On y apprend par exemple que si la grande majorité des produits vendus sur le site sont fabriqués en Afrique par des créateurs africains, la majorité des clientes (45 %) appartiennent à la diaspora africaine en Europe. Parmi celles-ci, « les plus actives sont basées dans des villes de province ou ont très peu de contacts avec les communautés afros ». Suivent les « Afro-américaines et Antillaises » (30 %), souvent plus âgées (42 ans en moyenne) et dont les achats moyens sont plus élevés.

Autre enseignement : les marques africaines de mode souffrent d’un déficit de notoriété criant : 73 % des clientes interrogées par Afrikrea n’ont pu spontanément citer la moindre marque africaine de vêtements. Des réalités dont les trois fondateurs, deux Maliens et un Franco-Guinéen, ont conscience mais qu’ils veulent faire évoluer.

« Pour le moment, nous pensons que notre business model, basé sur la mise en relation entre vendeurs et acheteurs avec une rémunération à la commission [10 à 15 % sur chaque transaction], est le bon. Nous devrions atteindre la profitabilité à la fin de l’année, c’est notre priorité du moment, explique Moulaye Tabouré. Ensuite, à long terme, nous comptons grossir en nous appuyant sur davantage de créateurs africains, en les accompagnant, et sur davantage de clients en Afrique, d’où notre déménagement à Abidjan. »

Un accord avec DHL

L’équipe, qui a levé près de 350 000 euros en 2017, notamment auprès des fondateurs du site de vente en ligne français Showroomprivé, Thierry Petit et David Dayan, compte aujourd’hui dix personnes. Faire connaître le site Afrikrea aux Africains, dénicher les talents, fédérer les créateurs autour du site, les encadrer… Les chantiers sont nombreux. Pour améliorer les tarifs et les délais de livraison (20 jours en moyenne), l’entreprise vient de signer un accord avec le géant du transport DHL en Côte d’Ivoire.

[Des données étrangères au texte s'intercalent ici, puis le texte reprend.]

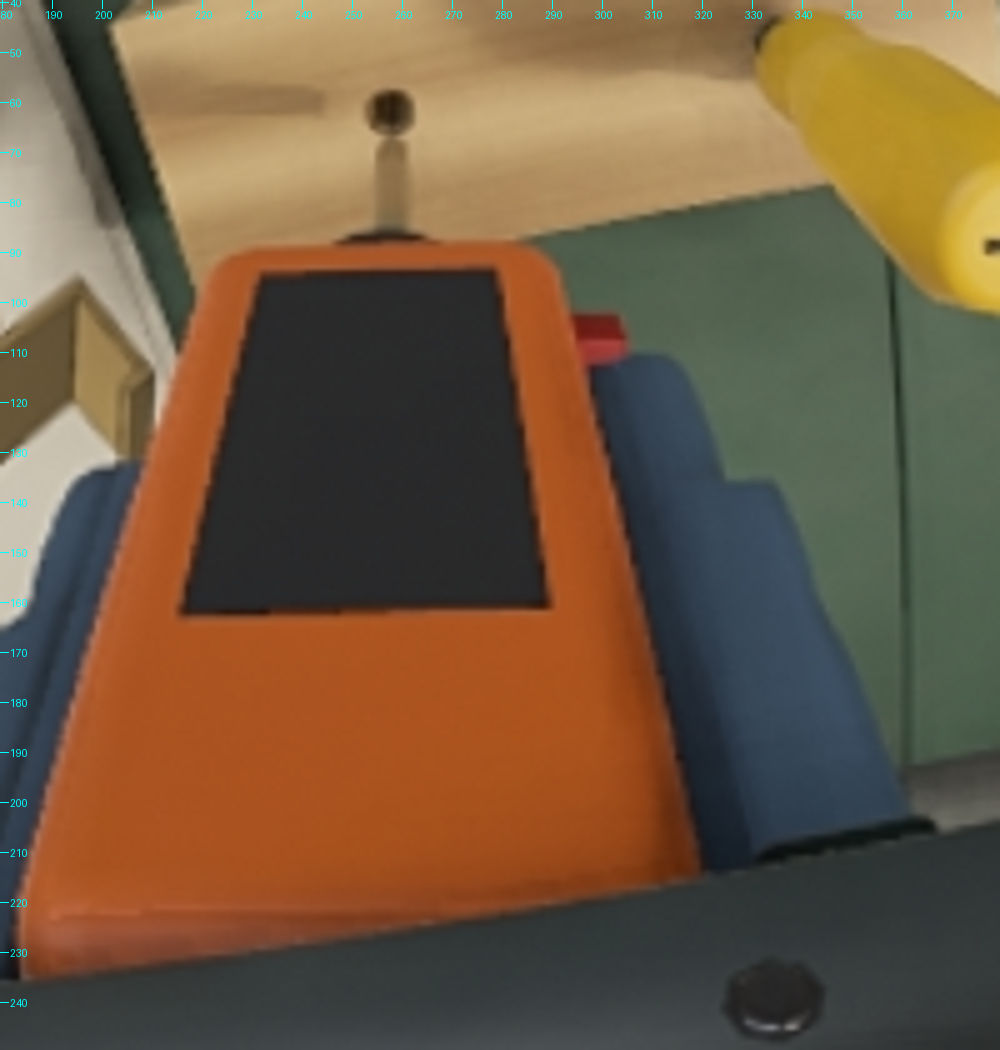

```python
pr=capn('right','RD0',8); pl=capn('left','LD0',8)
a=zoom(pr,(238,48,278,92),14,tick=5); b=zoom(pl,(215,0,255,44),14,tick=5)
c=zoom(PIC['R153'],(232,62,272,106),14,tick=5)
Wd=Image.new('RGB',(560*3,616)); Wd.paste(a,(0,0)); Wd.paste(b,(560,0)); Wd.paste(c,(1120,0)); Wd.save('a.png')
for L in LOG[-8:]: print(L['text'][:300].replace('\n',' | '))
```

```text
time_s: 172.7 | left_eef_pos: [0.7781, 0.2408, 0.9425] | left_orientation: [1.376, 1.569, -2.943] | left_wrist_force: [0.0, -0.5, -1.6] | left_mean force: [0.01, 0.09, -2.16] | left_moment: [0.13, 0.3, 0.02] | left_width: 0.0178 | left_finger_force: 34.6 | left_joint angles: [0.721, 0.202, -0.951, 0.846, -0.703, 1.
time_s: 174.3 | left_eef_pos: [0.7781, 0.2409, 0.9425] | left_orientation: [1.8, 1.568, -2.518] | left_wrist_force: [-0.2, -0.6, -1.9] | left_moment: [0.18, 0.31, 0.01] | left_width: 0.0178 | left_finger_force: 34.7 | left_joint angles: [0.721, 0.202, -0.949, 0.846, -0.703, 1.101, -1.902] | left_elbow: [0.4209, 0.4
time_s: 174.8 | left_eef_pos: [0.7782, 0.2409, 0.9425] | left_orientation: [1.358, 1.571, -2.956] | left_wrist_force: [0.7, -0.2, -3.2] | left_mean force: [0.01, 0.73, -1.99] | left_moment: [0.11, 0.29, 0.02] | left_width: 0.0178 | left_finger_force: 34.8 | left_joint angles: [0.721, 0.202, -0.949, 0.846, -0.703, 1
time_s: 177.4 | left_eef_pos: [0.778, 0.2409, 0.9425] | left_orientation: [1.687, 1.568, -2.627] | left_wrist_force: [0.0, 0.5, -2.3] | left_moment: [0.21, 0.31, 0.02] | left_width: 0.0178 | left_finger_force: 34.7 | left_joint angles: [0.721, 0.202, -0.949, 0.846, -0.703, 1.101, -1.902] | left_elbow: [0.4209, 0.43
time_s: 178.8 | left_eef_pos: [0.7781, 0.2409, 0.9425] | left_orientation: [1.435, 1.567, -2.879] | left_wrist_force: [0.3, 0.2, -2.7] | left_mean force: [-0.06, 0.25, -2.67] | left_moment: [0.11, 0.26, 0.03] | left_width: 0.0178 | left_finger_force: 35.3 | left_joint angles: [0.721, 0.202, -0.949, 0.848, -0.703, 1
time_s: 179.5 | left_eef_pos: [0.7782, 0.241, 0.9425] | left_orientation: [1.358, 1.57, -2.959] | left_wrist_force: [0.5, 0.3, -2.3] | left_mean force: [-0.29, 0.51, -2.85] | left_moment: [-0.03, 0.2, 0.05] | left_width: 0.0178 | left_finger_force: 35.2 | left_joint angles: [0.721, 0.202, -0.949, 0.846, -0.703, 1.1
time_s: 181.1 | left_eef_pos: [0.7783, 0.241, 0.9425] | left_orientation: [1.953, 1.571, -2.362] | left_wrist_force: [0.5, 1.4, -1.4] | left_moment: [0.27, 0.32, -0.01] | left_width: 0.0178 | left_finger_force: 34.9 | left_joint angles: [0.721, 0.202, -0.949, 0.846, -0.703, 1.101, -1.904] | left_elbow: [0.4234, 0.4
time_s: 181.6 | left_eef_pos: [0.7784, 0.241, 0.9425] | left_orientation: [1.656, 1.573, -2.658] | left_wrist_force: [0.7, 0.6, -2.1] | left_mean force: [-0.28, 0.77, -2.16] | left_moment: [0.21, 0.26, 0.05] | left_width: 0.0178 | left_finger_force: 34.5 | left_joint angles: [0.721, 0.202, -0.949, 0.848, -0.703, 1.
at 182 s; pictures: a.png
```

« Nous n’arrivons pas en terrain vierge ni conquis, loin de là. Chaque pays a ses spécificités en termes de consommation de la mode, admet Moulaye Tabouré. Chacun a son tailleur de proximité, les plus riches sont le plus souvent à la recherche de marques étrangères, les moins aisés séduits par les fripes [souvent venues d’Occident ou d’Asie] à des prix défiant toute concurrence. Il va donc falloir étudier les besoins et s’adapter à cette diversité. Le potentiel est là, nous en sommes convaincus. »

Un sentiment renforcé par le succès grandissant de marques telles que la béninoise Nanawax, dont les articles sont vendus à la fois en ligne et en magasins dans plusieurs pays africains. « C’est la preuve que lorsqu’il y a une production régulière et de qualité, avec des micro-collections tout au long de l’année, une histoire forte et une incarnation de la marque à travers un ou une fondatrice, cela fonctionne auprès des clients, au sein des diasporas africaines mais aussi sur le continent », s’enthousiasme le patron.